Thanks to the groundbreaking work of Dr. Fred Kaplan, Dr. Michael Zasloff, and the University of Pennsylvania, we now have and idea of why this happens. Essentially what is happening in their bodies is that the cells that usually repair injury, the lymphocytes, are saturated with BMP. BMP, or bone morphogenetic proteins, was discovered when scientists removed the calcium and other minerals from bones and has been found to create bone when introduced into normal tissues. 
Dr. Fred Kaplan with a patient
So basically, when an injury occurs the body sends out its repair cells which, rather than repairing the muscle properly, repair it in the same way that fractures heal or bones grow longer. They make a cartilage outline of the tissue and then infiltrate and integrate it with bone material. In the process they don’t just make a dead shell of the original tissue, they make real bone, complete with living cells and marrow.
Bone Growth
“It’s extraordinary that a differentiated tissue like a muscle or a tendon can turn into another differentiated tissue, like a bone,” Kaplan told the Atlantic Magazine back in 1998. “You never see the brain turn into the pancreas. You never see the kidney turn into the heart. But here you have perfectly normal muscle turn into perfectly normal bone. It’s normal in every way except one: it shouldn’t be there.”
Strangely enough, the pattern of bone development in FOP sufferers seems to be the same that occurs in developing fetuses. It changes a bit depending on the specific trauma of the patient, but in general first the neck and spine, then the shoulders, followed by the hips and elbows and then the knees, wrists and ankles, and last and most horribly, the jaw.
And, almost more importantly, developing fetuses use the same mechanism for growing the initial skeleton as FOP sufferer’s bodies do. It’s as if the body is confused and is doing its best to form an entire other skeleton in addition to the first one.
It seems that all of this is caused by a single amino acid substitution on a single gene called ACVR1. This gene is usually turned off after a fetus forms its first skeleton in the womb, but in FOP sufferers it never is properly shut down.

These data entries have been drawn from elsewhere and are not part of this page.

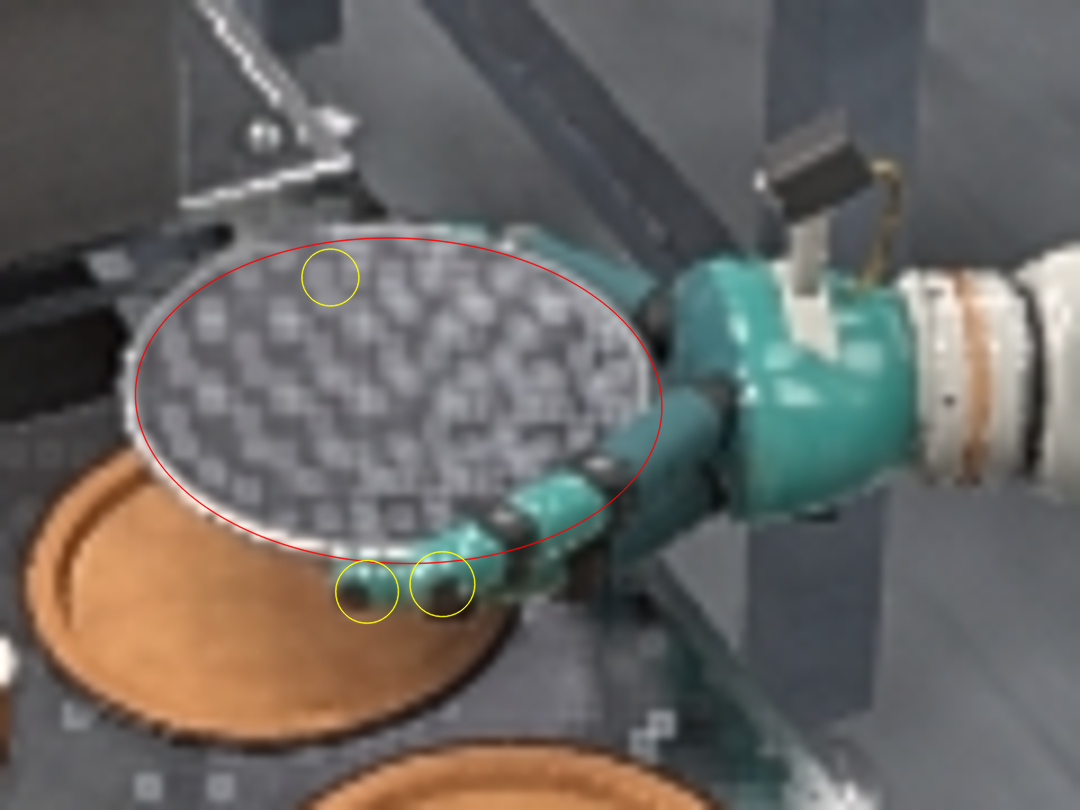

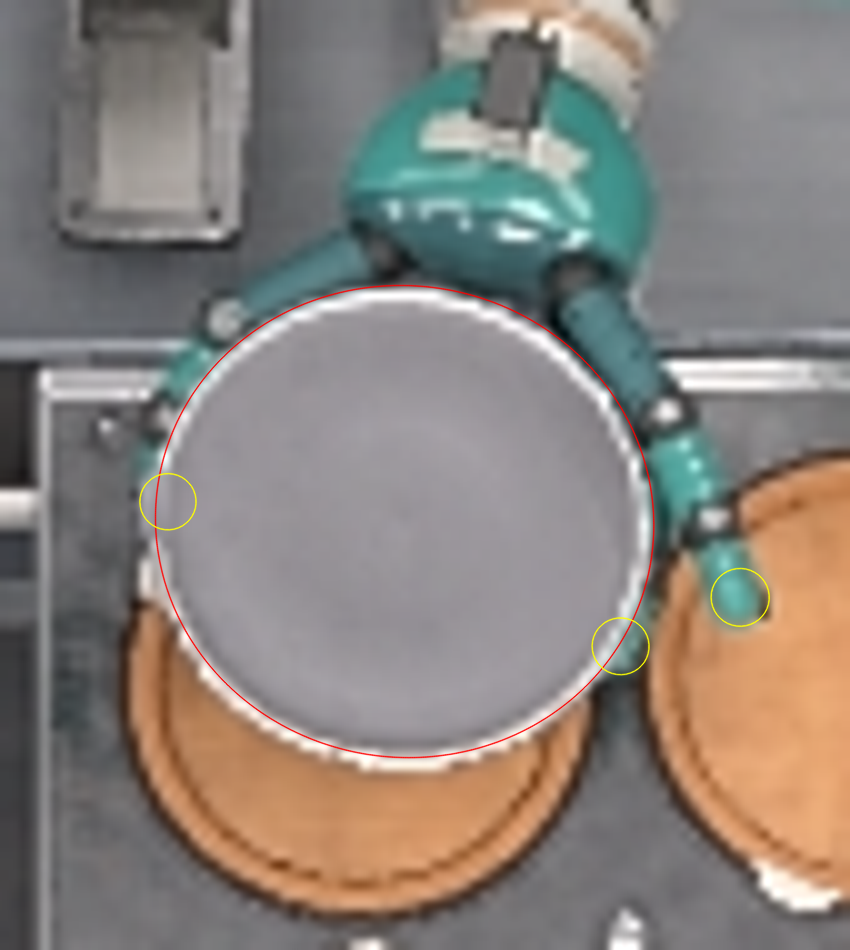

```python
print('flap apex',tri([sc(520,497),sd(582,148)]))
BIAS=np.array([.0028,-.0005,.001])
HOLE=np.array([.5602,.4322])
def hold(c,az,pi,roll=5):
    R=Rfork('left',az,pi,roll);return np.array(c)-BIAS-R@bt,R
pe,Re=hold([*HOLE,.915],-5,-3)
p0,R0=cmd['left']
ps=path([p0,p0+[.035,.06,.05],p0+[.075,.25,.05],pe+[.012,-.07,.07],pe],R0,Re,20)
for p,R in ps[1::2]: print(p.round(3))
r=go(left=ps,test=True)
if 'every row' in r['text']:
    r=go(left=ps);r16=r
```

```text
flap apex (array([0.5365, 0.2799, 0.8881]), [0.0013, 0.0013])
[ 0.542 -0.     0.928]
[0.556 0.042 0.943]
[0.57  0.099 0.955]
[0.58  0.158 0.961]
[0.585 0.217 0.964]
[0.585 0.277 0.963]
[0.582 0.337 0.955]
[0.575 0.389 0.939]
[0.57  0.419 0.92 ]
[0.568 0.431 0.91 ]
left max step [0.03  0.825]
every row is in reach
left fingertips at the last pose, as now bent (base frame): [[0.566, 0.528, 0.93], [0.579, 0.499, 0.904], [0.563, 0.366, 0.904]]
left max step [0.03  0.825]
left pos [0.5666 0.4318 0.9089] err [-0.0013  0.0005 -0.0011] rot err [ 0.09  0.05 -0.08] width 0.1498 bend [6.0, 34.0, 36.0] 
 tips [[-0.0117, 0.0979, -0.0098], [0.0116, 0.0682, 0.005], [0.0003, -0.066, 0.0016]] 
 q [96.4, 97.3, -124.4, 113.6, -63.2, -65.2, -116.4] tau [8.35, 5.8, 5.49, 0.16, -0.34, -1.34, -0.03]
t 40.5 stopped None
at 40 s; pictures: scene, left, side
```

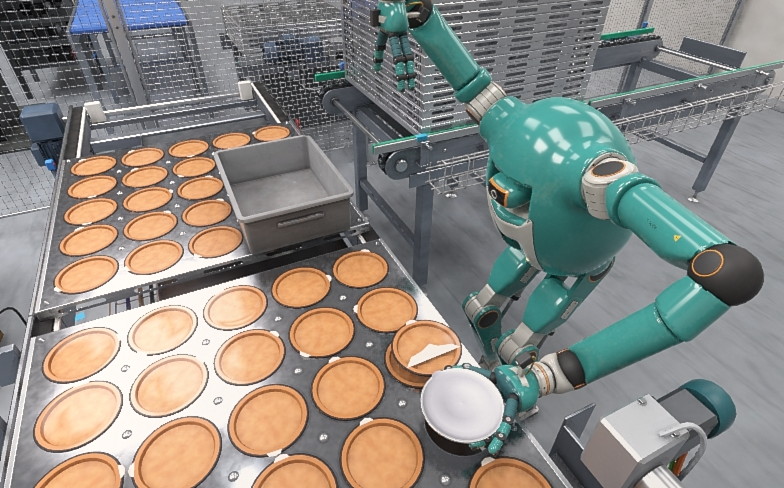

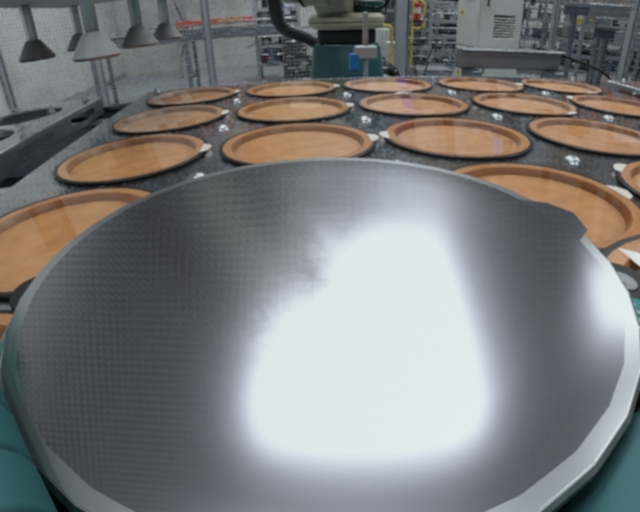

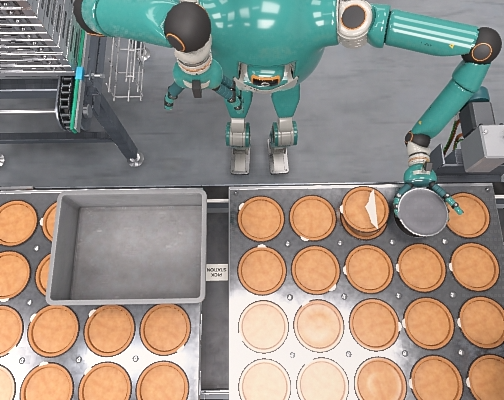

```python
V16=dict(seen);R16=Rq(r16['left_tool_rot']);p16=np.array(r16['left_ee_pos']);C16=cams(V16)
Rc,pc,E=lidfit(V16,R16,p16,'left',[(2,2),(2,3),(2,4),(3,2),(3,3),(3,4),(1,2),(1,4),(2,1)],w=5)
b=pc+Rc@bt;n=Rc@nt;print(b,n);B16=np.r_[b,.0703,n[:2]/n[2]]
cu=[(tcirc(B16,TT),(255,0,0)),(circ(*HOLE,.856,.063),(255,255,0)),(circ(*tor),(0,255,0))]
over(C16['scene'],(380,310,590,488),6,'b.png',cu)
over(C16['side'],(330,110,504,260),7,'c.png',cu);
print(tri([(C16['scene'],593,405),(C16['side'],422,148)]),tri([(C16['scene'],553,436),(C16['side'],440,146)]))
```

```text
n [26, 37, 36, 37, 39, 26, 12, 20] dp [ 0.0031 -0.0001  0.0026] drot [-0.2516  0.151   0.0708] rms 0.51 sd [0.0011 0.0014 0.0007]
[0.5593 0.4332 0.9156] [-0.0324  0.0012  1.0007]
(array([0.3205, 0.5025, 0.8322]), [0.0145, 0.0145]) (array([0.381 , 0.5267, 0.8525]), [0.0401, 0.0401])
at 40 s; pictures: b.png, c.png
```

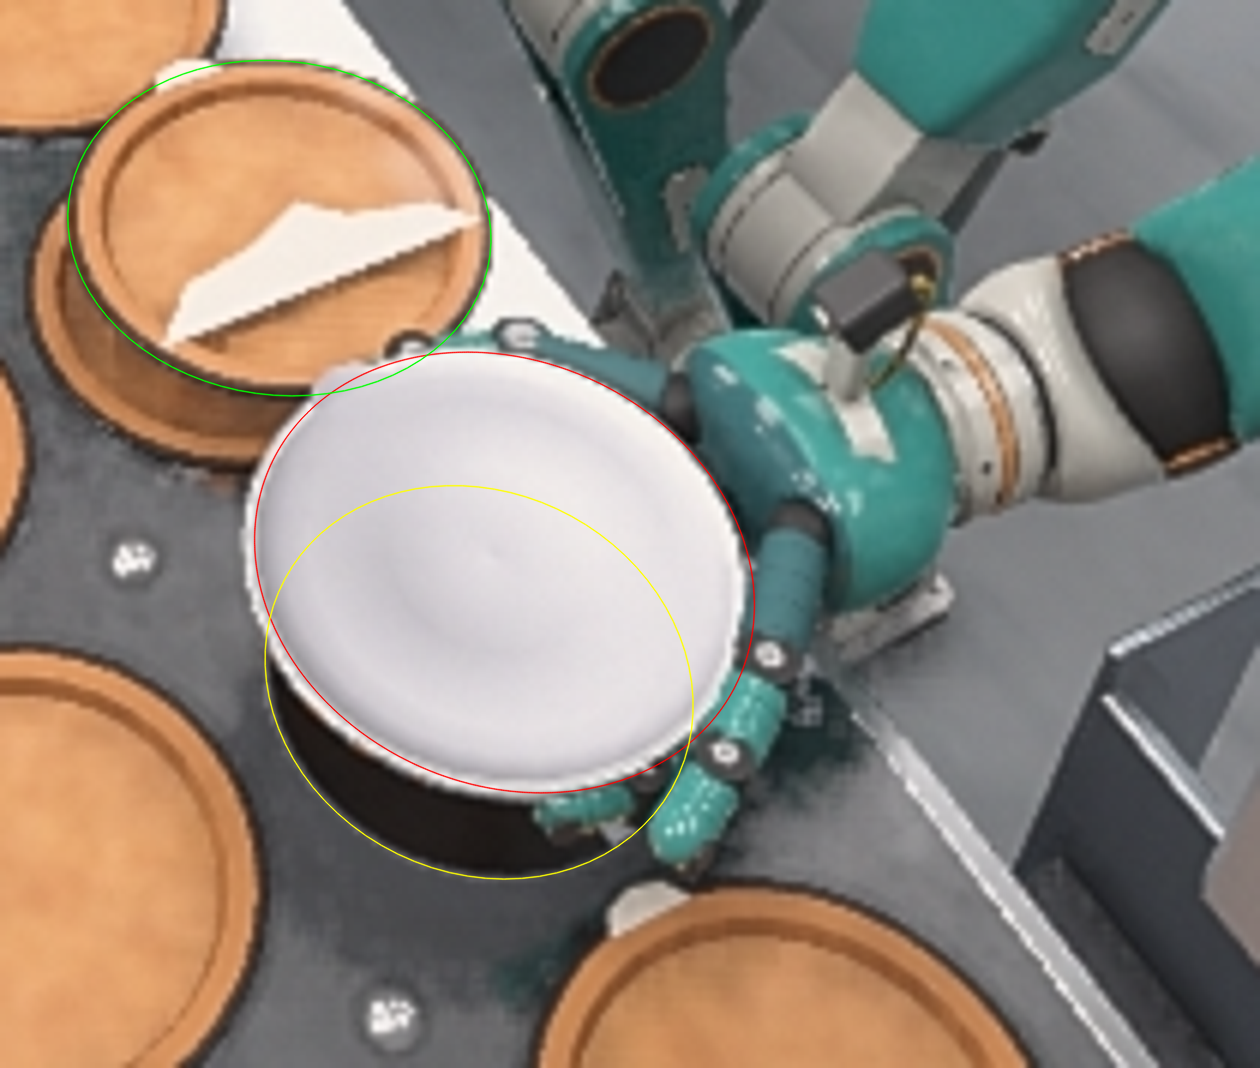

Researchers in the field trumpet the discovery of this gene as a potential panacea, claiming that it is relevant to every single bone related medical condition, from the development of bone spurs after hip replacement to helping sufferers of severe osteoporosis.
But really, in the end, it has the most hope for those children who are slowly being robbed of their lives by an incurable disease.
Kaplan agrees, “If this knowledge helps us to see farther to help others, that will be great, but this work is for and about the children.”